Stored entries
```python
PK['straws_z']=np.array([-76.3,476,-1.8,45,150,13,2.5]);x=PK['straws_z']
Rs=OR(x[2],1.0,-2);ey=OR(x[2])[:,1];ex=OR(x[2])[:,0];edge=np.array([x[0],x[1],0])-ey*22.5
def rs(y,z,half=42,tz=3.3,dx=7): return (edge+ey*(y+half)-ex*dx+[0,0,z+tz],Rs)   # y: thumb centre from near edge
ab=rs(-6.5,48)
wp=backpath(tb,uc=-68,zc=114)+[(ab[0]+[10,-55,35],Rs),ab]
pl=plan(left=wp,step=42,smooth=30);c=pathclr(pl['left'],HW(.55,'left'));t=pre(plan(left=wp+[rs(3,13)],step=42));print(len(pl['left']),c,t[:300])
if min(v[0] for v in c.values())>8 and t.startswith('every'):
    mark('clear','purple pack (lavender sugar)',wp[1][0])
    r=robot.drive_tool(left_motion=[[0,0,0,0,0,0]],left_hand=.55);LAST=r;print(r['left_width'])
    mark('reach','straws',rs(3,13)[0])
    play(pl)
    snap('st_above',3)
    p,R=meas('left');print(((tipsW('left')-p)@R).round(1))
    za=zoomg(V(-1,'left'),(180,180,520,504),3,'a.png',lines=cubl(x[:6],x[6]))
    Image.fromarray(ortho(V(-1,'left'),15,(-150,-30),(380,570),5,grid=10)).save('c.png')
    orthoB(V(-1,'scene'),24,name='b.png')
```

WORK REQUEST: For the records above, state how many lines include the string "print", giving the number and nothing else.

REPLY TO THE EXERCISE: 3